When parties divorce, if they cannot come to an agreement themselves as to how to divide their property, the courts will divide it for them. New Jersey is an equitable distribution state, which means that assets which were acquired during the course of a marriage will be divided in a manner that is fair and equitable. California is a community property state, which means that everything that was acquired during the course of a marriage will be divided equally. So, when you see the headline that the Pitt-Jolie marital estate totals $500 million, if a court were called upon to divide it, each party would walk away with $250 million, either in cash or in property.
There are only nine community property states in the country – Arizona, California, Idaho, Louisiana, Nevada, New Mexico, Texas, Washington, and Wisconsin.
In divorce cases in community property states, the primary focus is on ascertaining what property has been acquired during the course of the marriage and on determining the value of that property. The property will then be divided equally. In New Jersey, the same inquiry exists, except that when it comes to the allocation of property, the division is not always equal.
For example, gifts and inheritances one spouse receives are not subject to equitable distribution upon divorce if they are kept separate from the assets of the other spouse. If inherited assets are put into assets in joint names, however, the inherited assets would lose their separate character as they have then become a gift between spouses, which are subject to equitable distribution. Assets which were acquired prior to the date of the marriage are also not subject to equitable distribution, unless a spouse’s actions have enhanced the value of the asset during the marriage.
For example, if one spouse inherited $250,000 during the marriage and then put it into an asset in joint names such as a house at the shore, the shore house would not be divided equally between the parties, even though it is in joint names. Rather, there would be some other disproportionate distribution of the value of the home to avoid an inheritance from one spouse’s parents going to the other spouse. Ask yourself this question – would my mother or father want his or her money going to this person who I am now divorcing? Probably not.
The passage of time can change the fairness of that scenario, however. If the $250,000 inheritance was placed in the shore home, in joint names, 20 years prior to divorce, any disproportionate distribution may have evaporated. The assumption would be that the other spouse has contributed to the increase in the value of the home by pooling income which was used to pay the mortgage interest and taxes or to renovate and upgrade the home over those 20 years.

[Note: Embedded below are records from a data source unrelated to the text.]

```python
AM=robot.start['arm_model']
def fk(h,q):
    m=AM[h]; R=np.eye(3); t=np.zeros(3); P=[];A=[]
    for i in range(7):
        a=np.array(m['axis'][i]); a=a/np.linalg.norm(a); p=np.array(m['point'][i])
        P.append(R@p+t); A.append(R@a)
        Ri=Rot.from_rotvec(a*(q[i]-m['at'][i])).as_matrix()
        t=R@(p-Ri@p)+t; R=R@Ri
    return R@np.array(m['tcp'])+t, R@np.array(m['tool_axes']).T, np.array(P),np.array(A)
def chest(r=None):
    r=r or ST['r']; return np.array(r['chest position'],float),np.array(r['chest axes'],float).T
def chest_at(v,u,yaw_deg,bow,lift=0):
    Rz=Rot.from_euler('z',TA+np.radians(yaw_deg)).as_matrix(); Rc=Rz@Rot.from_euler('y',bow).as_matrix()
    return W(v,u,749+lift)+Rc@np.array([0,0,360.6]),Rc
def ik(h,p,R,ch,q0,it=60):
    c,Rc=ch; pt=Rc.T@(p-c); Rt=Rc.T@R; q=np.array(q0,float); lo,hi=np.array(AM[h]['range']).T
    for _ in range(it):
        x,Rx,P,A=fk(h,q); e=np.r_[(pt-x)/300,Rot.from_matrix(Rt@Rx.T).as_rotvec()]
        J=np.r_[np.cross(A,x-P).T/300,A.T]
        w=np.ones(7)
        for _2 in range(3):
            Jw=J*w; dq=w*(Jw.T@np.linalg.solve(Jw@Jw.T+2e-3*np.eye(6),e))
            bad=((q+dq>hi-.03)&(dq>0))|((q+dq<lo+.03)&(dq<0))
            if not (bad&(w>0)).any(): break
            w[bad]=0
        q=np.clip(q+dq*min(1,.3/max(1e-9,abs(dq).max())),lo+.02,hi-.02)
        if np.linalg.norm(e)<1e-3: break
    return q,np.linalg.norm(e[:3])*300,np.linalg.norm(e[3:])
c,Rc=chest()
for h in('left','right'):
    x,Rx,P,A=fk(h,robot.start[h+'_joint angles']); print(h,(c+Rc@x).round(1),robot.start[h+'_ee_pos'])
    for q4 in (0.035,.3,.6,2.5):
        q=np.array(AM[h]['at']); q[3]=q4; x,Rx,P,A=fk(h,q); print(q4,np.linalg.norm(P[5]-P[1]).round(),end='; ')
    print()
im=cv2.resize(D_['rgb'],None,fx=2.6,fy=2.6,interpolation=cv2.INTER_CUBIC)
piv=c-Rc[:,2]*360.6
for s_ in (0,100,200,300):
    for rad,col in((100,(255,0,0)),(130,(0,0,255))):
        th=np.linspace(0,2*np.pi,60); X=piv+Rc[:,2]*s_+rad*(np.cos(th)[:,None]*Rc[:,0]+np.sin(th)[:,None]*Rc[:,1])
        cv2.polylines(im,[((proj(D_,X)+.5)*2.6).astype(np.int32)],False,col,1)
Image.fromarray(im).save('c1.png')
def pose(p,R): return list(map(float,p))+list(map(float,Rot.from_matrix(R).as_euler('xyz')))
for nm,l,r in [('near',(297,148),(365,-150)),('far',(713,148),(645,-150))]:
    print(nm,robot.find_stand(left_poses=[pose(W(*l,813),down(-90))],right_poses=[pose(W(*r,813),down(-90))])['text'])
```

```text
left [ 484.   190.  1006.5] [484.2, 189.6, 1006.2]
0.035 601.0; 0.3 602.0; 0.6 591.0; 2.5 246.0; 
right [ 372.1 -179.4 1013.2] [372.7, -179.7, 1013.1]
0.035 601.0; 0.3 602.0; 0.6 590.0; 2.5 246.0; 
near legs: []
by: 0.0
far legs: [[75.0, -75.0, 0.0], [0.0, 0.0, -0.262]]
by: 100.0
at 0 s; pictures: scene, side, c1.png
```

What about a person who owns her own business and the other spouse goes out to work at a job or stays home and cares for the children? The business has value. But how should it be allocated? Equally or disproportionately? The answer will vary in every case as the facts in every case will vary. More often than not, however, the spouse who has not been working at the business will not receive the same percentage share of the business as the owner.
Dividing assets upon divorce between spouses looks different in just about every state of the union as a result of a state laws or as a result of precedents set by cases which have been decided by interpreting those laws.
In New Jersey, the court must always look at what is fair, equitable and just when it defines the allocation of an asset. This does not always mean a 50/50 split.